Comments: Wikipedia "nofollow" aftermath

Actually, I think Shelley's idea may be a good one; not remove it, but sidebar it elsewhere, so that it always shows where relevent, but isn't actually part of the search results, SEOs can then ignore it and users can find it easily.

When I'm looking something up, I tend to search both, separately, anyway (using the firefox searchbar), so it's a to be expected user behaviour anyway.

Posted by MatGB at January 24, 2007 12:09 PM

Boring. Get over your hostility to Wikipedia. It makes you look peevish. Did somebody once edit one of your contributions and you could not stand to be corrected?

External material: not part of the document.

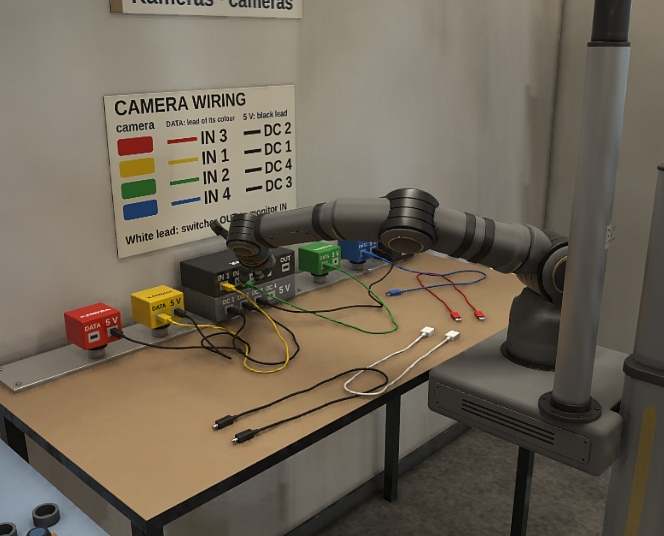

Posted by RP at January 24, 2007 07:10 PM

"...it can horde outlinks like Scrooge..."

Genghis Khan had a horde, Scrooge had a hoard.

Posted by Alan at January 27, 2007 01:51 AM

MatGB: Maybe. But it brings up complicated issues of favoritism.

Alan: Thanks, I've fixed it. I'm terrible at proofreading. Sadly, spellcheck doesn't do anything to help catch such errors.

Posted by Seth Finkelstein at January 27, 2007 01:58 AM

I have cited this article in my blog: Wikipedia and Academia Hit News Headlines Again http://lit2542006.blogspot.com/2007/02/wikipedia-and-academia-hit-news.html#links

Posted by Mohamed Taher at February 18, 2007 11:26 PM

Oops!!!
I have a reply to the comment made by RP.
My reaction is about Wiki and its 'contributors.' I had terrible experiences with un-qualified / un-ethical practices of editing my stuff. Those who had no idea of my subject or specialization, walked in, and boldly deleted my content. No discussion and no talk was felt necessary. Permission to edit by any walkie-talkie is the birth right; you don't even need to be a registered user, that is worst part of this often cited reference tool. Even those who are registered need not show their original name or full name!!!